The scene featured Ellen Pompeo, as Meredith Grey, arriving at Seattle Grace Hospital after a one-night-stand with a stranger, who turns out to be her boss. It apparently felt too racy for some producers. Beers told them, "Yes, I've done the same thing. And it's not unknown to many women."
Beers says her instinct for defending the underdog came from her mom, who was a teacher. Her passion for television can be traced to her father, a New York theatrical agent who often discussed plays, movies and TV shows with her. "My earliest memory is sitting on dad's lap and watching television. It's in my DNA."

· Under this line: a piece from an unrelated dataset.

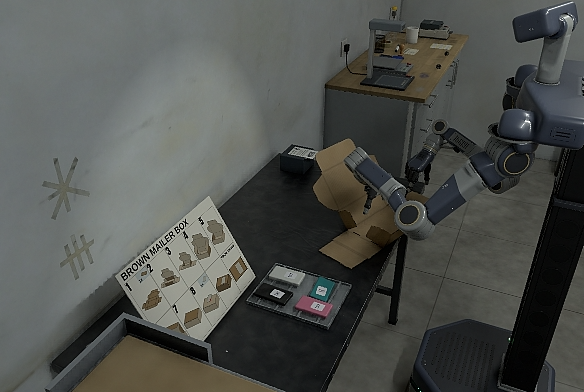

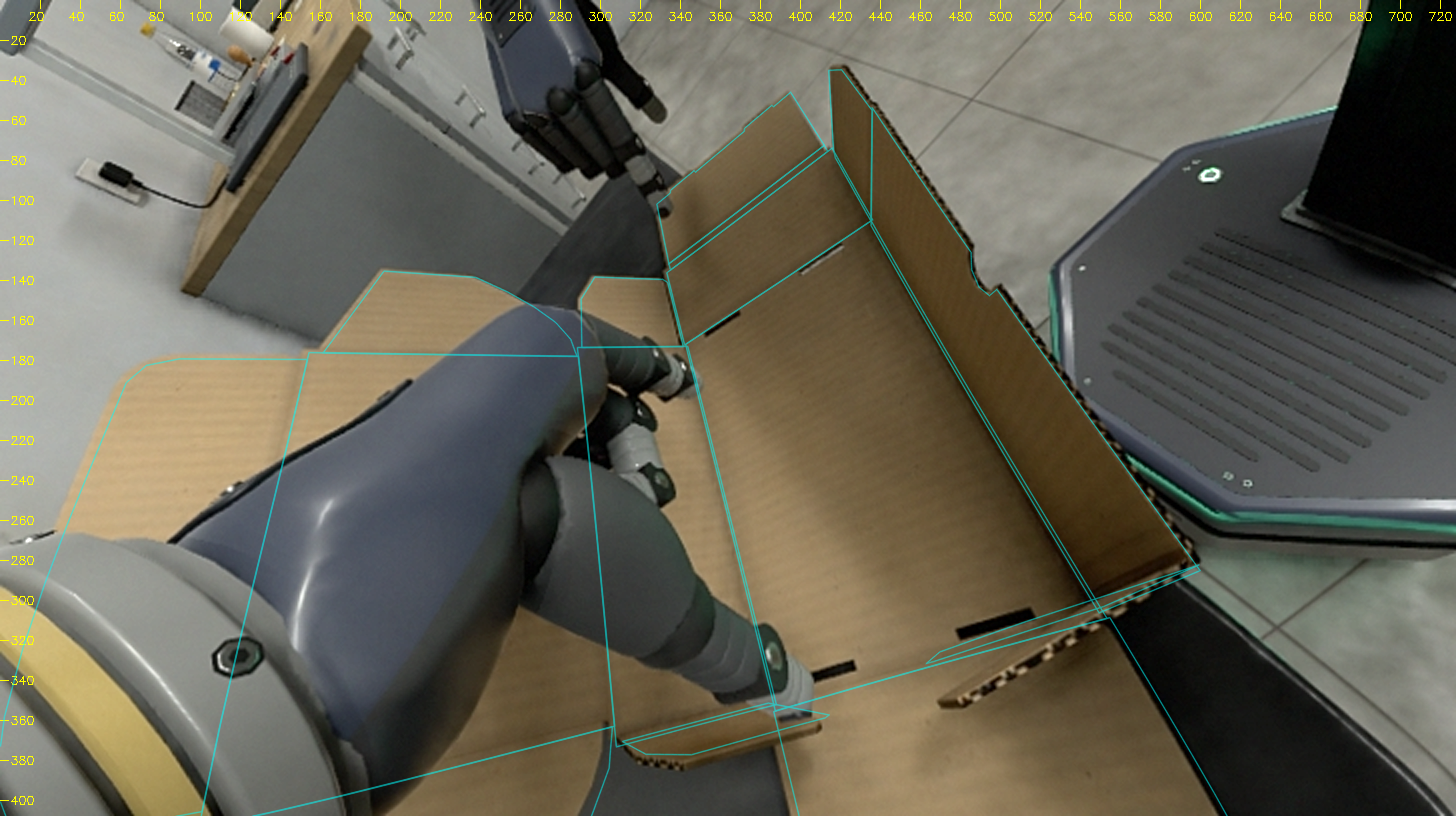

Once she could read, she would feverishly study the new-season issue of TV Guide. "I would handicap what I thought would go and what wouldn't. I tried to watch everything," she says, recalling two favorites — That Girl and The Mary Tyler Moore Show. She found inspiration in Moore's depiction of an independent career gal bolstered by a tightly knit workplace family,
"If you look at Shondaland, the workplace shows are central," Beers points out. "We're trying to represent messy, vulnerable people who are also strong and empowered women who do things."
Beers initially thought she'd act and demonstrated a knack for comedy. For various Procter & Gamble spots, she parodied an out- of-control announcer, Crazy Eddie, seen in 1980s commercials. As Crazy Carol, she says, "I talked frantically. A lot of things fell on my head."
She still occasionally exercises her acting chops. During table reads, she recites the stage directions with verve. "She always gets the biggest laughs," Lowes says.
Moving to Los Angeles, Beers worked almost exclusively in film production for two decades. Starting out as a reader, she eventually served as president of director Mike Newell's Dogstar Films and president of the Mark Gordon Company.
When she finally hooked up with Rhimes, neither had much TV experience. But "you don't know what you don't know," Beers observes. They tackled a pilot about women war correspondents. It wasn't picked up. With their next project, Grey's Anatomy, Beers passed out copies of tapes of the pilot from the trunk of her car.
That series, which has won five Emmys, drew attention for its colorblind casting. Scandal, which has won two Emmys, also kicked back tradition by being the first primetime network show to star a black actress in almost 40 years. In 2015 the star of How to Get Away with Murder, Viola Davis, became the first black woman to win an Emmy Award for outstanding lead actress in a drama series.
"I don't make anything I wouldn't want to watch," says Beers, who is something of an uncommon breed, given that the number of women executive producers still lags considerably behind their male counterparts. But Beers recently moved a desk and white shag rug into the office of the late Harry Cohn, a tyrannical Hollywood mogul.
"It was a gigantic thrill to move into the office," she says. "I want to take the power that's in this office and make sure it's used for good and generosity and creativity."